Non-Gaussian energy landscape of a simple model for strong network-forming liquids: Accurate evaluation of the configurational entropy

We present a numerical study of the statistical properties of the potential energy landscape of a simple model for strong network-forming liquids. The model is a system of spherical particles interacting through a square-well potential, with an additional constraint that limits the maximum number of bonds N-max per particle. Extensive simulations have been carried out as a function of temperature, packing fraction, and N-max. The dynamics of this model are characterized by Arrhenius temperature dependence of the transport coefficients and by nearly exponential relaxation of dynamic correlators, i.e., features defining strong glass-forming liquids. This model has two important features: (i) Landscape basins can be associated with bonding patterns. (ii) The configurational volume of the basin can be evaluated in a formally exact way, and numerically with an arbitrary precision. These features allow us to evaluate the number of different topologies the bonding pattern can adopt.

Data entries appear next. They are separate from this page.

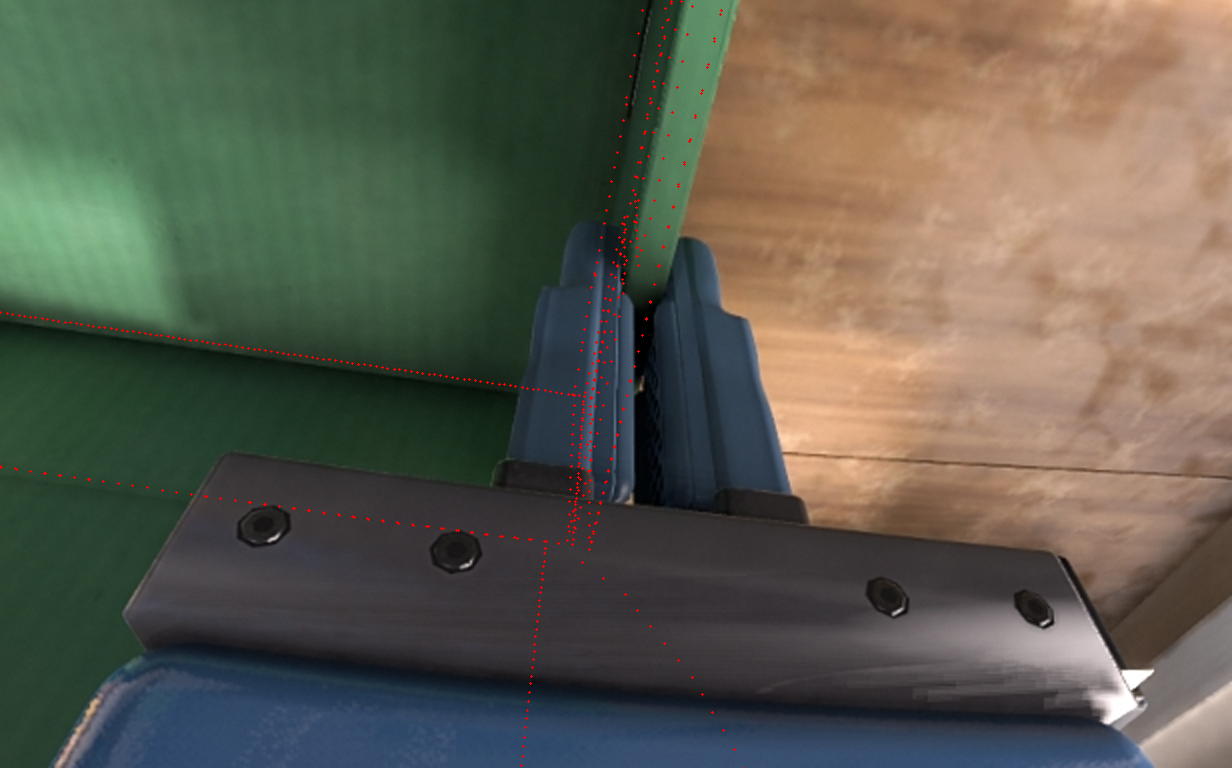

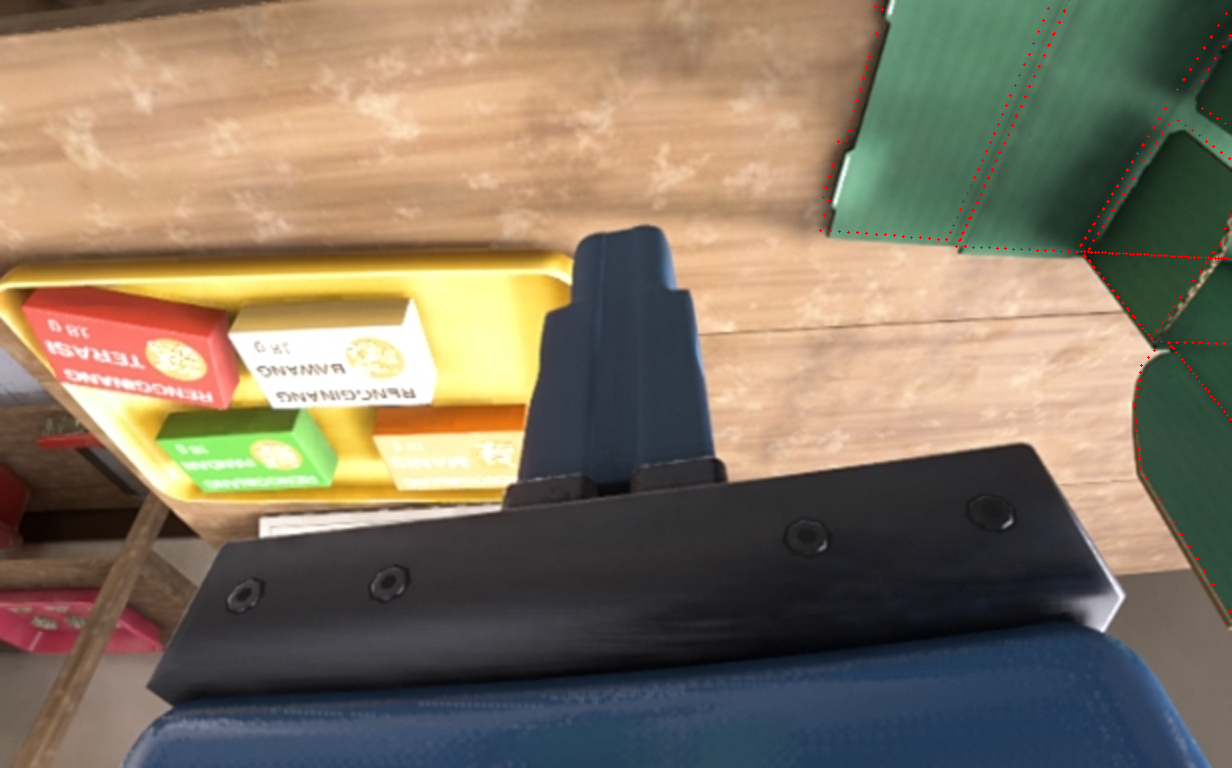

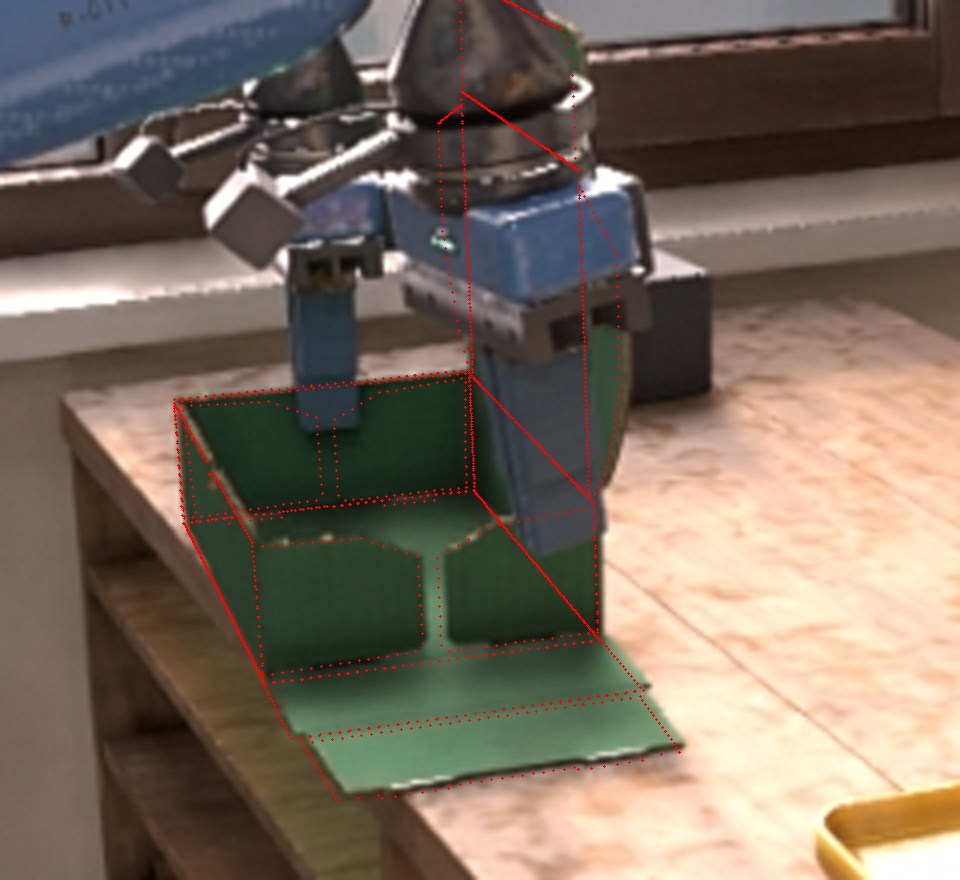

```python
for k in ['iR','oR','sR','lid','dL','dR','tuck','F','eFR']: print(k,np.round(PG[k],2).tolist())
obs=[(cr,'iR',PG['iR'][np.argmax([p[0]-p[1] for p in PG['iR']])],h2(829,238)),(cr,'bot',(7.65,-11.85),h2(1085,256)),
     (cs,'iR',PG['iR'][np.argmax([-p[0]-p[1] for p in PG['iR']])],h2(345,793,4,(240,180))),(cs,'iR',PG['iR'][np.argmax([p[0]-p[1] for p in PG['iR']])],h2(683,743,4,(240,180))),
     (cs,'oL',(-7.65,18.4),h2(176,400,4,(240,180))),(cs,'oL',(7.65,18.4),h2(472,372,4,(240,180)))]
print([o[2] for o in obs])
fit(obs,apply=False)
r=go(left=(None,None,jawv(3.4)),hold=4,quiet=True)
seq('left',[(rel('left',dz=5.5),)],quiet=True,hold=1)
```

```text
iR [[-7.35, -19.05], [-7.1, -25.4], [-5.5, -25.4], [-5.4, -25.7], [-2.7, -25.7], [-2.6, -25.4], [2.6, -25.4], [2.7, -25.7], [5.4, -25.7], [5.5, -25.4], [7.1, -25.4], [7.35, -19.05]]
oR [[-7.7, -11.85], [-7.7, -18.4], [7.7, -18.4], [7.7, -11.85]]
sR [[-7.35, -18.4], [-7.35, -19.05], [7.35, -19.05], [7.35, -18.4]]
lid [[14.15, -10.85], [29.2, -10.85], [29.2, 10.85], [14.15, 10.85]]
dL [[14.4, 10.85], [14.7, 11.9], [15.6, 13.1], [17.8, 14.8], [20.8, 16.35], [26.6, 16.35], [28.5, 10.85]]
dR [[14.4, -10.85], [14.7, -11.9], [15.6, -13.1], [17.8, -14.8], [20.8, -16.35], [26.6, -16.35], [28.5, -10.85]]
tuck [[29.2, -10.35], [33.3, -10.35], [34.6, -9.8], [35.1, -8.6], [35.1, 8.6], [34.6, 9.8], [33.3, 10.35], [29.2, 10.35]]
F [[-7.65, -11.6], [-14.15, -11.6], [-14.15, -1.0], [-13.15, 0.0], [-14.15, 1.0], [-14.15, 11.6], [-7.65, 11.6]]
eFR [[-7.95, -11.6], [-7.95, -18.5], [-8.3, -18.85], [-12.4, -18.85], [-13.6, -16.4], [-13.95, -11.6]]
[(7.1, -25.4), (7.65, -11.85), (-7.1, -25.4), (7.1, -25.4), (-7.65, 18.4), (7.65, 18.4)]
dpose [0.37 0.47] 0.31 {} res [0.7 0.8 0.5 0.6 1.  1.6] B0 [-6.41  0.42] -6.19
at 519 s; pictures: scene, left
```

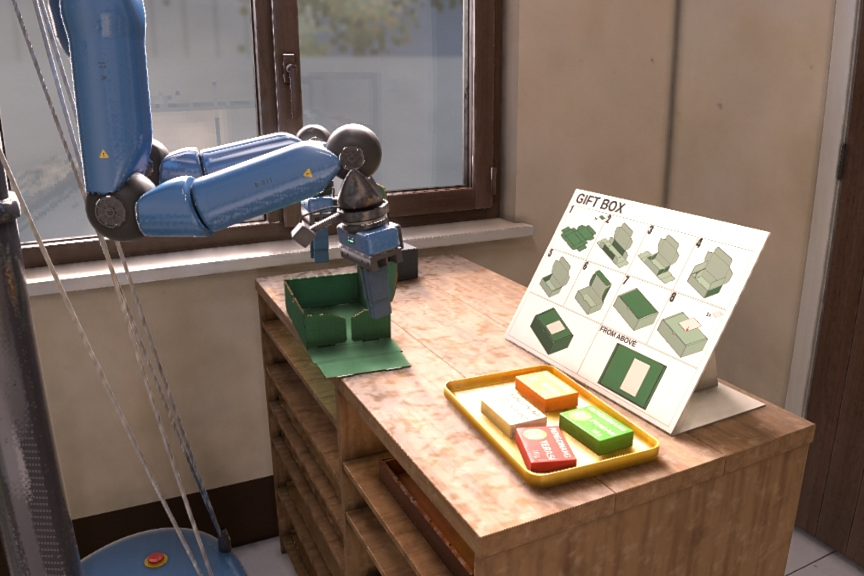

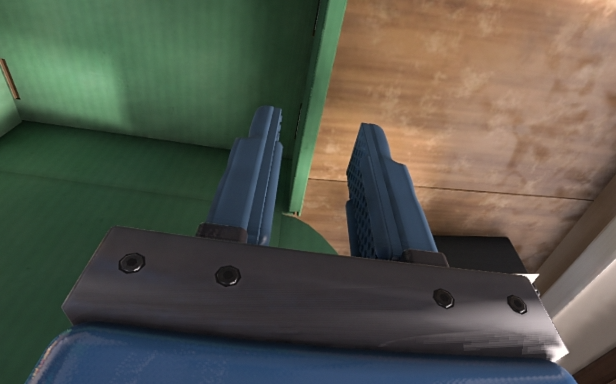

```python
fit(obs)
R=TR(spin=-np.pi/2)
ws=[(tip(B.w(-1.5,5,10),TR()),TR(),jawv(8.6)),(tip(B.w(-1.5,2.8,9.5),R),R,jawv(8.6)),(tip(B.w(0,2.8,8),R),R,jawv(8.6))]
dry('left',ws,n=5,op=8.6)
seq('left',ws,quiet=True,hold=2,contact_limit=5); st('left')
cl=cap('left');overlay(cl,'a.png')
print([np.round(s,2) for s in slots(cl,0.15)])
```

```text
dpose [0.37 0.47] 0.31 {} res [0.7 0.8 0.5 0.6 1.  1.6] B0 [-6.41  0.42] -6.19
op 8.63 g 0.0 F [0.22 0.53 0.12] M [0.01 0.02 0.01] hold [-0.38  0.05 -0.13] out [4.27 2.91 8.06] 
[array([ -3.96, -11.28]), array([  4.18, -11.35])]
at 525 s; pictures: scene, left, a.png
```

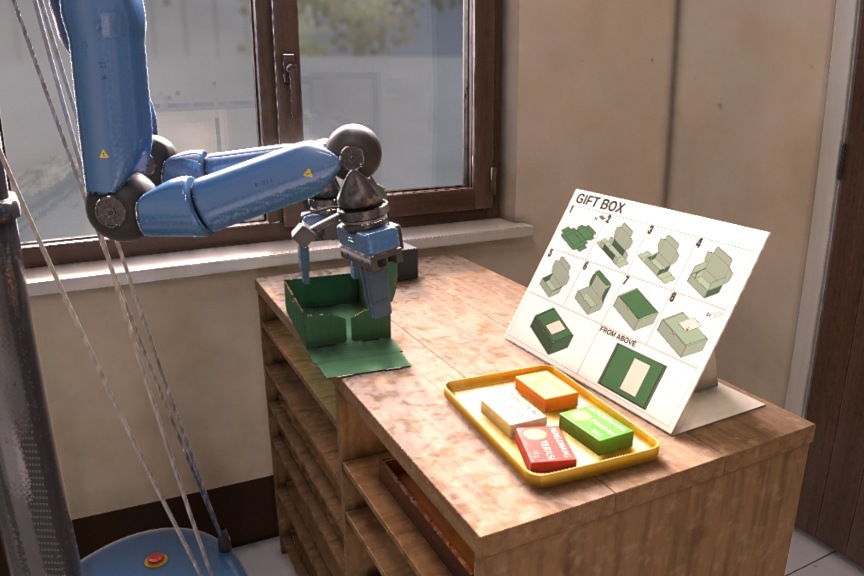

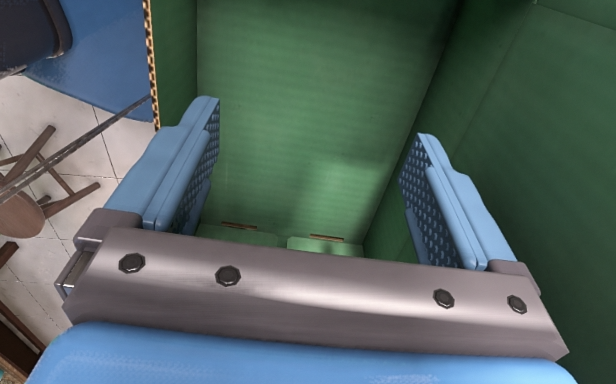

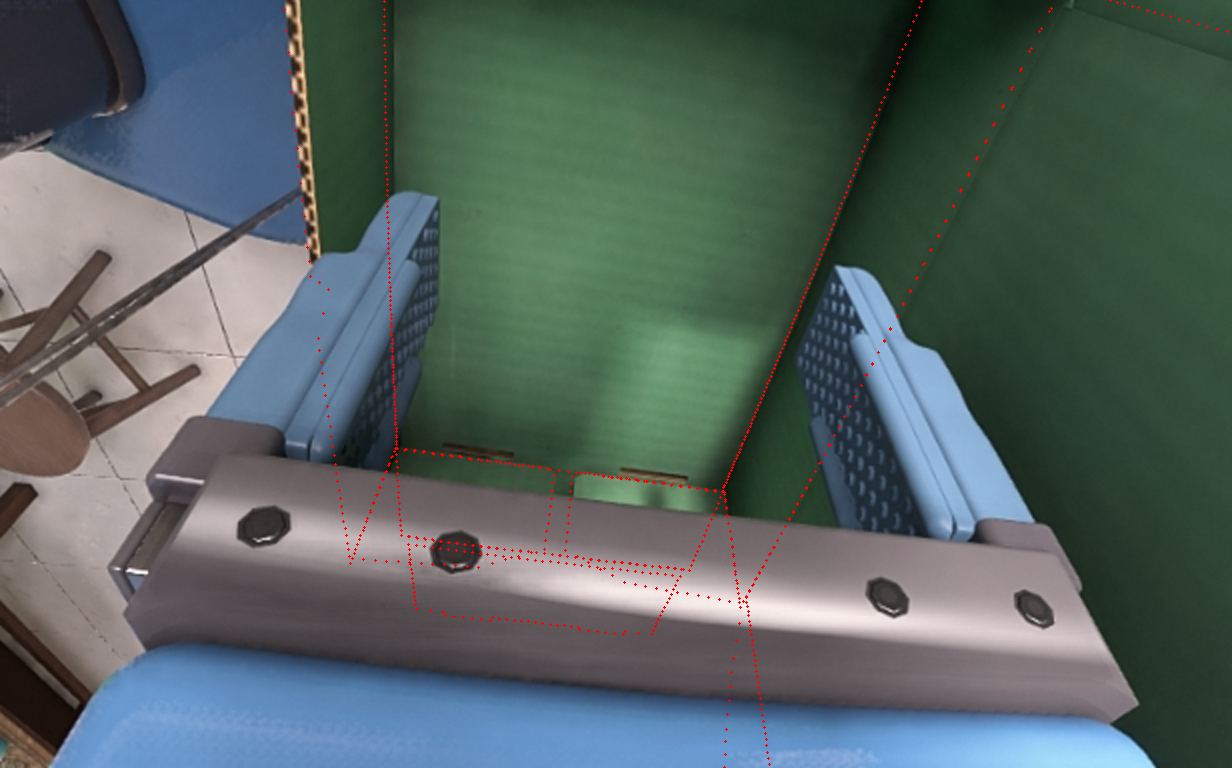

We find that the number of fully bonded configurations, i.e., configurations in which all particles are bonded to N-max neighbors, is extensive, suggesting that the configurational entropy of the low temperature fluid is finite. We also evaluate the energy dependence of the configurational entropy close to the fully bonded state and show that it follows a logarithmic functional form, different from the quadratic dependence characterizing fragile liquids. We suggest that the presence of a discrete energy scale, provided by the particle bonds, and the intrinsic degeneracy of fully bonded disordered networks differentiates strong from fragile behavior. (c) 2006 American Institute of Physics.